In streiff’s world only conservatives are allowed the moral harangue, because only conservatives are moral in essence.  Obviously, there are liberals who believe that liberals are moral in ways that conservatives are not.  And – as the Duckworth episode shows – most conservatives are easily capable of seeing moral authority in non-conservatives.  But the essence of modern American conservatism consists of these notions: that all issues are moral issues, that all social and political problems can only be addressed by the sufficiently forceful application of simple moral principles, that only morally correct individuals have both the moral clarity and the moral strength to impose those principles, and that moral correctness is itself an essential part of an individual.  Put simply, only a good man knows what’s good.  To the kind of moral simpleton such as streiff whose ideology is unqualified by any pragmatism or generosity – that is, to a constricted and thoughtless conservative – moral correctness and conservatism are the same thing.  To be a liberal is to have a blemished and polluted soul and no such degenerate can possibly be a moral authority.  Nothing can redeem a liberal, not love of country, not love of her fellow soldiers, not courage in face of unimaginable pain and suffering.  All of these are superficialities, distractions from the underlying evil essence that every liberal soul bears like the mark of Cain.

This is the ugly, distorted face of partisan hatred.  It fascinates because it’s such a pure specimen.  And it’s in such a widely read venue.  Liberals, of course, are just as capable as conservatives of being shrill rhetorical bullies and hacks – sadly, both sides amply demonstrate that every day.  But conservatives and liberals tend to bully in different ways, each befitting their natural ideological inclinations.

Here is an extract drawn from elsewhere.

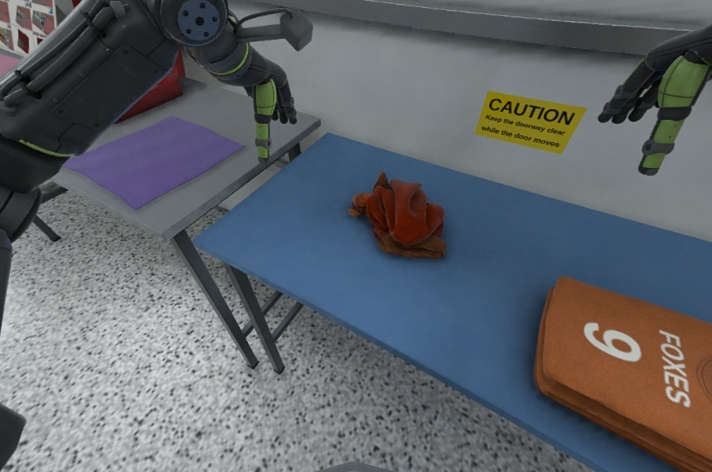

When a liberal slips into the deep end he becomes an egalitarian crusader slaying the dragons of privilege and authority, or a captive of anarchic fantasies.  An extremist conservative sees all politics in terms of authority that must be respected; an extremist liberal denies that any authority deserves respect.  And liberalism, with its pragmatism and meliorism, can just as easily slide into anti-ideological extremism; it can become too ready to sacrifice means to ends, too dismissive of principle; it can become relativist and cynical. Excessive avoidance of idols can itself become idolatry.  But all extremism results from the same fault: the overpowering need to purify and simplify.  The fanatic discards mitigating and conflicting principles and facts and reduces the complexity of life to a single conviction; examples abound: “all politics is class warfare”, “the state must enforce God’s commands”, “nothing should constrain great individuals”.  The logic of fanaticism leads inevitably to seeing all dissidents as enemies of the one shining truth.  And when a fanatical American conservative reviles his opponent this is how his ideology demands he do so: he denies them any moral respect, no matter how well earned.

1 comment:

  1. Tom, nice post! Although, sort of shooting fish in a barrel, no? Anyhow, the one thing I might take exception to:

    "But the essence of modern American conservatism consists of these notions: that all issues are moral issues, that all social and political problems can only be addressed by the sufficiently forceful application of simple moral principles, that only morally correct individuals have both the moral clarity and the moral strength to impose those principles, and that moral correctness is itself an essential part of an individual."

    I'd say that's an overly broad statement. Conservatism has its factions and while your description might fit a certain sub-group, you've got your corporate welfare types that are nearly amoral, libertarians (yes, often very moralistic, but not the way you mean above), and so on.

    But, all in all, good stuff. Keep it coming.